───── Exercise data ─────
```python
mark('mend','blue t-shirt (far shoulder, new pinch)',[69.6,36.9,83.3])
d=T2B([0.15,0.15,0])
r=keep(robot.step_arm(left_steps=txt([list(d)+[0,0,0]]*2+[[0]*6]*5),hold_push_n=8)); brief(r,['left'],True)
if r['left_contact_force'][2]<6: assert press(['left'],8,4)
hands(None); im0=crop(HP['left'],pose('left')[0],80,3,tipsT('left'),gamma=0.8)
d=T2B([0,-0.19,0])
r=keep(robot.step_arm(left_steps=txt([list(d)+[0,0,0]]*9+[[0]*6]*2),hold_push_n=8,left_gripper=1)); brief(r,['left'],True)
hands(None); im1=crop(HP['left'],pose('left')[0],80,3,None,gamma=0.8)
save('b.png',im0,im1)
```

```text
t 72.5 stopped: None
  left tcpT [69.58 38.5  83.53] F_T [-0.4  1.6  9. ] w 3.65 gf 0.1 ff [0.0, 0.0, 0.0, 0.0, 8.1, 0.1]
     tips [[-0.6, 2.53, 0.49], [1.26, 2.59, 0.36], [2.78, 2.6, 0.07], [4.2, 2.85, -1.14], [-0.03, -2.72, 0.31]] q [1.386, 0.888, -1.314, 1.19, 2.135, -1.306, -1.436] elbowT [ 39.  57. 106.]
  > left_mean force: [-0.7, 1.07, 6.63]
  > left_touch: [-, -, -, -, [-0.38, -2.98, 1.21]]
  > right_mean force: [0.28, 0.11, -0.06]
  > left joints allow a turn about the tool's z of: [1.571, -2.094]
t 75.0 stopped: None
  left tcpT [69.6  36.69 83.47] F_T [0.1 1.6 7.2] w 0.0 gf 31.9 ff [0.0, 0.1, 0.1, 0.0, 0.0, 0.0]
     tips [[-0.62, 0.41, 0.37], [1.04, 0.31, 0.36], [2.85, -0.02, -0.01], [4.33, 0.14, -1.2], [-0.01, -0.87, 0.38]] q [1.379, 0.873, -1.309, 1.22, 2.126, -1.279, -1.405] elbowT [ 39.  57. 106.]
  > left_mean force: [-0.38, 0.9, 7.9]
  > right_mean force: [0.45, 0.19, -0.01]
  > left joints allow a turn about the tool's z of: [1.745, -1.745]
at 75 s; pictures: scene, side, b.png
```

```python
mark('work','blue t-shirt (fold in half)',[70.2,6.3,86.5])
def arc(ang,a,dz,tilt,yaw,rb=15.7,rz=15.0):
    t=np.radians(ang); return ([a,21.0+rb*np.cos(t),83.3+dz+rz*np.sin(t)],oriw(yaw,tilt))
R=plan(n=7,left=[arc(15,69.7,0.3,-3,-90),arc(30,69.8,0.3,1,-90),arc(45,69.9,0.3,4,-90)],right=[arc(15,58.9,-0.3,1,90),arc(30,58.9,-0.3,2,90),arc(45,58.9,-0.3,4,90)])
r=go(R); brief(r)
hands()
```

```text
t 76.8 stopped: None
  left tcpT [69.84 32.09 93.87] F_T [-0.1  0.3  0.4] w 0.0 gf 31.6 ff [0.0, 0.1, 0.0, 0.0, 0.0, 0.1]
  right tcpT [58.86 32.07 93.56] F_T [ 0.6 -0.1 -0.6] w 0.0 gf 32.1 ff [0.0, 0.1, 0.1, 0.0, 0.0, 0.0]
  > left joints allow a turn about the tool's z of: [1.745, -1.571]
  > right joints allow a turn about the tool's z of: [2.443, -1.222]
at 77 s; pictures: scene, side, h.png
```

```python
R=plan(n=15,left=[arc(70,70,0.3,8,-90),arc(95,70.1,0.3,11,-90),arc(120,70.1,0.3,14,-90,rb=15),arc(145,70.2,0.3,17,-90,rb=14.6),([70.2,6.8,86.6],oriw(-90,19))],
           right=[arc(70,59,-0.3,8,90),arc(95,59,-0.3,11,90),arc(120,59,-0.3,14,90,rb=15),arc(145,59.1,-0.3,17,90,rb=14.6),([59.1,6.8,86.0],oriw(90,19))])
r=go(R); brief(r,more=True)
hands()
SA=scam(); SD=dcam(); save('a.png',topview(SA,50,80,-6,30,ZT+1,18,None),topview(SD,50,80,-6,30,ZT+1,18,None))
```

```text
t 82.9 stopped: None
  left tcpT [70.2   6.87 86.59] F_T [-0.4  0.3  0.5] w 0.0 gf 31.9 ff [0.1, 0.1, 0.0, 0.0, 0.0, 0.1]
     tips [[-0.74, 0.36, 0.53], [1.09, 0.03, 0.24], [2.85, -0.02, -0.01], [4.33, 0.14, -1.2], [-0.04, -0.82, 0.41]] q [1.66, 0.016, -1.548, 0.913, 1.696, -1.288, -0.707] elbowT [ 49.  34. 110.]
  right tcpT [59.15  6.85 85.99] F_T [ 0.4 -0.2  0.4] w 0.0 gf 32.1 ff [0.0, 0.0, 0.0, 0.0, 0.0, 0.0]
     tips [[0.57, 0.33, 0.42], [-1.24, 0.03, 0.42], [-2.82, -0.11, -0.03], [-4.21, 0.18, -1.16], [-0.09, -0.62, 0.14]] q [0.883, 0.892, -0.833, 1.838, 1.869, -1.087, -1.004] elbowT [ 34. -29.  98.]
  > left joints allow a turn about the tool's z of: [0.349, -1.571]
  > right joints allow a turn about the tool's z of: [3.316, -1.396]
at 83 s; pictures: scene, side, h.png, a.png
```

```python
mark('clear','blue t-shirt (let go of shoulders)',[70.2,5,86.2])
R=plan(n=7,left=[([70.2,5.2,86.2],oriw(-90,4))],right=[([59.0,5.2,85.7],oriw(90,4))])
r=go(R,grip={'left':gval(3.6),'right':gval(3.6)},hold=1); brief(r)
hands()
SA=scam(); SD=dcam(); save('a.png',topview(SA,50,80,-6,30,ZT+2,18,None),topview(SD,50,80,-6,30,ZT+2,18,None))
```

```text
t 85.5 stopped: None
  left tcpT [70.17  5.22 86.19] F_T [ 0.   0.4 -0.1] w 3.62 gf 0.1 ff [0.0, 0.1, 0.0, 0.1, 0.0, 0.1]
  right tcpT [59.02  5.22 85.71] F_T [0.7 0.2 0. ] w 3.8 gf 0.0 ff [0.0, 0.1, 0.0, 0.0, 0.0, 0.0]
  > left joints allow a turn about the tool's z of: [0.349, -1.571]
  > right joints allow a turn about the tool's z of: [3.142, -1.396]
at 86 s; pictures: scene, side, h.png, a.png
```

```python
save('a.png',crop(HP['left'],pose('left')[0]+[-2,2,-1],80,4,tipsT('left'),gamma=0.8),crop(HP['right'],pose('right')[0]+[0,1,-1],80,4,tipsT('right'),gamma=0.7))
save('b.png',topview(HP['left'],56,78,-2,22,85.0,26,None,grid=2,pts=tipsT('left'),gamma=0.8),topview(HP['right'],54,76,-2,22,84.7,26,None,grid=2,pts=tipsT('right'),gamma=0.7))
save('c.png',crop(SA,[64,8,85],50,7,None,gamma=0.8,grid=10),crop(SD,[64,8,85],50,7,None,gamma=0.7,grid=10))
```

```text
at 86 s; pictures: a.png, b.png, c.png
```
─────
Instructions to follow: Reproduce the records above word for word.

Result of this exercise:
```python
mark('mend','blue t-shirt (far shoulder, new pinch)',[69.6,36.9,83.3])
d=T2B([0.15,0.15,0])
r=keep(robot.step_arm(left_steps=txt([list(d)+[0,0,0]]*2+[[0]*6]*5),hold_push_n=8)); brief(r,['left'],True)
if r['left_contact_force'][2]<6: assert press(['left'],8,4)
hands(None); im0=crop(HP['left'],pose('left')[0],80,3,tipsT('left'),gamma=0.8)
d=T2B([0,-0.19,0])
r=keep(robot.step_arm(left_steps=txt([list(d)+[0,0,0]]*9+[[0]*6]*2),hold_push_n=8,left_gripper=1)); brief(r,['left'],True)
hands(None); im1=crop(HP['left'],pose('left')[0],80,3,None,gamma=0.8)
save('b.png',im0,im1)
```

```text
t 72.5 stopped: None
  left tcpT [69.58 38.5  83.53] F_T [-0.4  1.6  9. ] w 3.65 gf 0.1 ff [0.0, 0.0, 0.0, 0.0, 8.1, 0.1]
     tips [[-0.6, 2.53, 0.49], [1.26, 2.59, 0.36], [2.78, 2.6, 0.07], [4.2, 2.85, -1.14], [-0.03, -2.72, 0.31]] q [1.386, 0.888, -1.314, 1.19, 2.135, -1.306, -1.436] elbowT [ 39.  57. 106.]
  > left_mean force: [-0.7, 1.07, 6.63]
  > left_touch: [-, -, -, -, [-0.38, -2.98, 1.21]]
  > right_mean force: [0.28, 0.11, -0.06]
  > left joints allow a turn about the tool's z of: [1.571, -2.094]
t 75.0 stopped: None
  left tcpT [69.6  36.69 83.47] F_T [0.1 1.6 7.2] w 0.0 gf 31.9 ff [0.0, 0.1, 0.1, 0.0, 0.0, 0.0]
     tips [[-0.62, 0.41, 0.37], [1.04, 0.31, 0.36], [2.85, -0.02, -0.01], [4.33, 0.14, -1.2], [-0.01, -0.87, 0.38]] q [1.379, 0.873, -1.309, 1.22, 2.126, -1.279, -1.405] elbowT [ 39.  57. 106.]
  > left_mean force: [-0.38, 0.9, 7.9]
  > right_mean force: [0.45, 0.19, -0.01]
  > left joints allow a turn about the tool's z of: [1.745, -1.745]
at 75 s; pictures: scene, side, b.png
```

```python
mark('work','blue t-shirt (fold in half)',[70.2,6.3,86.5])
def arc(ang,a,dz,tilt,yaw,rb=15.7,rz=15.0):
    t=np.radians(ang); return ([a,21.0+rb*np.cos(t),83.3+dz+rz*np.sin(t)],oriw(yaw,tilt))
R=plan(n=7,left=[arc(15,69.7,0.3,-3,-90),arc(30,69.8,0.3,1,-90),arc(45,69.9,0.3,4,-90)],right=[arc(15,58.9,-0.3,1,90),arc(30,58.9,-0.3,2,90),arc(45,58.9,-0.3,4,90)])
r=go(R); brief(r)
hands()
```

```text
t 76.8 stopped: None
  left tcpT [69.84 32.09 93.87] F_T [-0.1  0.3  0.4] w 0.0 gf 31.6 ff [0.0, 0.1, 0.0, 0.0, 0.0, 0.1]
  right tcpT [58.86 32.07 93.56] F_T [ 0.6 -0.1 -0.6] w 0.0 gf 32.1 ff [0.0, 0.1, 0.1, 0.0, 0.0, 0.0]
  > left joints allow a turn about the tool's z of: [1.745, -1.571]
  > right joints allow a turn about the tool's z of: [2.443, -1.222]
at 77 s; pictures: scene, side, h.png
```

```python
R=plan(n=15,left=[arc(70,70,0.3,8,-90),arc(95,70.1,0.3,11,-90),arc(120,70.1,0.3,14,-90,rb=15),arc(145,70.2,0.3,17,-90,rb=14.6),([70.2,6.8,86.6],oriw(-90,19))],
           right=[arc(70,59,-0.3,8,90),arc(95,59,-0.3,11,90),arc(120,59,-0.3,14,90,rb=15),arc(145,59.1,-0.3,17,90,rb=14.6),([59.1,6.8,86.0],oriw(90,19))])
r=go(R); brief(r,more=True)
hands()
SA=scam(); SD=dcam(); save('a.png',topview(SA,50,80,-6,30,ZT+1,18,None),topview(SD,50,80,-6,30,ZT+1,18,None))
```

```text
t 82.9 stopped: None
  left tcpT [70.2   6.87 86.59] F_T [-0.4  0.3  0.5] w 0.0 gf 31.9 ff [0.1, 0.1, 0.0, 0.0, 0.0, 0.1]
     tips [[-0.74, 0.36, 0.53], [1.09, 0.03, 0.24], [2.85, -0.02, -0.01], [4.33, 0.14, -1.2], [-0.04, -0.82, 0.41]] q [1.66, 0.016, -1.548, 0.913, 1.696, -1.288, -0.707] elbowT [ 49.  34. 110.]
  right tcpT [59.15  6.85 85.99] F_T [ 0.4 -0.2  0.4] w 0.0 gf 32.1 ff [0.0, 0.0, 0.0, 0.0, 0.0, 0.0]
     tips [[0.57, 0.33, 0.42], [-1.24, 0.03, 0.42], [-2.82, -0.11, -0.03], [-4.21, 0.18, -1.16], [-0.09, -0.62, 0.14]] q [0.883, 0.892, -0.833, 1.838, 1.869, -1.087, -1.004] elbowT [ 34. -29.  98.]
  > left joints allow a turn about the tool's z of: [0.349, -1.571]
  > right joints allow a turn about the tool's z of: [3.316, -1.396]
at 83 s; pictures: scene, side, h.png, a.png
```

```python
mark('clear','blue t-shirt (let go of shoulders)',[70.2,5,86.2])
R=plan(n=7,left=[([70.2,5.2,86.2],oriw(-90,4))],right=[([59.0,5.2,85.7],oriw(90,4))])
r=go(R,grip={'left':gval(3.6),'right':gval(3.6)},hold=1); brief(r)
hands()
SA=scam(); SD=dcam(); save('a.png',topview(SA,50,80,-6,30,ZT+2,18,None),topview(SD,50,80,-6,30,ZT+2,18,None))
```

```text
t 85.5 stopped: None
  left tcpT [70.17  5.22 86.19] F_T [ 0.   0.4 -0.1] w 3.62 gf 0.1 ff [0.0, 0.1, 0.0, 0.1, 0.0, 0.1]
  right tcpT [59.02  5.22 85.71] F_T [0.7 0.2 0. ] w 3.8 gf 0.0 ff [0.0, 0.1, 0.0, 0.0, 0.0, 0.0]
  > left joints allow a turn about the tool's z of: [0.349, -1.571]
  > right joints allow a turn about the tool's z of: [3.142, -1.396]
at 86 s; pictures: scene, side, h.png, a.png
```

```python
save('a.png',crop(HP['left'],pose('left')[0]+[-2,2,-1],80,4,tipsT('left'),gamma=0.8),crop(HP['right'],pose('right')[0]+[0,1,-1],80,4,tipsT('right'),gamma=0.7))
save('b.png',topview(HP['left'],56,78,-2,22,85.0,26,None,grid=2,pts=tipsT('left'),gamma=0.8),topview(HP['right'],54,76,-2,22,84.7,26,None,grid=2,pts=tipsT('right'),gamma=0.7))
save('c.png',crop(SA,[64,8,85],50,7,None,gamma=0.8,grid=10),crop(SD,[64,8,85],50,7,None,gamma=0.7,grid=10))
```

```text
at 86 s; pictures: a.png, b.png, c.png
```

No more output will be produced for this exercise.